How can AI be a risk? ›

Real-life AI risks

There are a myriad of risks to do with AI that we deal with in our lives today. Not every AI risk is as big and worrisome as killer robots or sentient AI. Some of the biggest risks today include things like consumer privacy, biased programming, danger to humans, and unclear legal regulation.

What is the minimum credit score for credit AI? ›

According to the card's website, a FICO score isn't even required to apply — helpful for anyone who is new to building credit. Instead, Cred.ai uses a proprietary underwriting model.

How to fix your credit using AI and consumer law? ›

How it works
  1. Sign up today. Start your credit improvement journey by signing up for Consumer Law Dispute.ai.
  2. Import Your Credit Report. Easily import your credit report into the platform.
  3. Analyze Your Report. Let our AI-powered technology analyze your credit data for actionable insights.
  4. Generate Letters. ...
  5. Send your dispute.

What is the best app to build my credit score? ›

Credit Building Apps
  • SeedFi. ...
  • Kikoff. ...
  • MoneyLion. ...
  • Grow Credit. ...
  • Sable. ...
  • Sesame Cash. ...
  • Credit Strong. If you have the money to make monthly payments ranging from $15 to $110, Credit Strong may be a good option for you. ...
  • Extra. The Extra debit card helps users by spending the money available in their bank accounts.

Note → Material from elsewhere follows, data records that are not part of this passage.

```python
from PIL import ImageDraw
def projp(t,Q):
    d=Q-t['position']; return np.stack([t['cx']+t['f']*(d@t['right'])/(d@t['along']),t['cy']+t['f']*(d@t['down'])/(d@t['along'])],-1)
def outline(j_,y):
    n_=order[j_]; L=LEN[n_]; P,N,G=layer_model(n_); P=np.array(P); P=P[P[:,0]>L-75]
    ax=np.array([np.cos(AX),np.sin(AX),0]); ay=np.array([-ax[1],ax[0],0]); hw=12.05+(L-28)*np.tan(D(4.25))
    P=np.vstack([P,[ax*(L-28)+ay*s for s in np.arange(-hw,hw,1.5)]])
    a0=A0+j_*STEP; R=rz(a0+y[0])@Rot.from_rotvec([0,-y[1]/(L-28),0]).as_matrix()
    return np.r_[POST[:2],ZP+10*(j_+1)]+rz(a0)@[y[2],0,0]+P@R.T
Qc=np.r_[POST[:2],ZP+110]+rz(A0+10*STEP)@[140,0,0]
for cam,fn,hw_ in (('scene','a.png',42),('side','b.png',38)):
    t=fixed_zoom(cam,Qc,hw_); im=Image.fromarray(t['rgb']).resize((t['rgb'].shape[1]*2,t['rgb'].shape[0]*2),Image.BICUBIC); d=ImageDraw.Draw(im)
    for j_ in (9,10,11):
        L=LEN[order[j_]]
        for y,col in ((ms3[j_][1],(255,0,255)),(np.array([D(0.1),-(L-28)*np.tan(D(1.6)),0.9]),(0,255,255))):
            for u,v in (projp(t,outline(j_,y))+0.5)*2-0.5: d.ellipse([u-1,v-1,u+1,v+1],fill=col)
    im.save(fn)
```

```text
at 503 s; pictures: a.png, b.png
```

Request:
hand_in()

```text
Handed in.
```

How to rebuild a 400 credit score? ›

8 Steps to Rebuild Your Credit
  1. Review Your Credit Reports. ...
  2. Pay Bills on Time. ...
  3. Lower Your Credit Utilization Ratio. ...
  4. Get Help With Debt. ...
  5. Become an Authorized User. ...
  6. Get a Cosigner. ...
  7. Only Apply for Credit You Need. ...
  8. Consider a Secured Card.
Nov 2, 2023

Top Articles
Latest Posts
Article information

Author: Terence Hammes MD

Last Updated:

Views: 6280

Rating: 4.9 / 5 (49 voted)

Reviews: 80% of readers found this page helpful

Author information

Name: Terence Hammes MD

Birthday: 1992-04-11

Address: Suite 408 9446 Mercy Mews, West Roxie, CT 04904

Phone: +50312511349175

Job: Product Consulting Liaison

Hobby: Jogging, Motor sports, Nordic skating, Jigsaw puzzles, Bird watching, Nordic skating, Sculpting

Introduction: My name is Terence Hammes MD, I am a inexpensive, energetic, jolly, faithful, cheerful, proud, rich person who loves writing and wants to share my knowledge and understanding with you.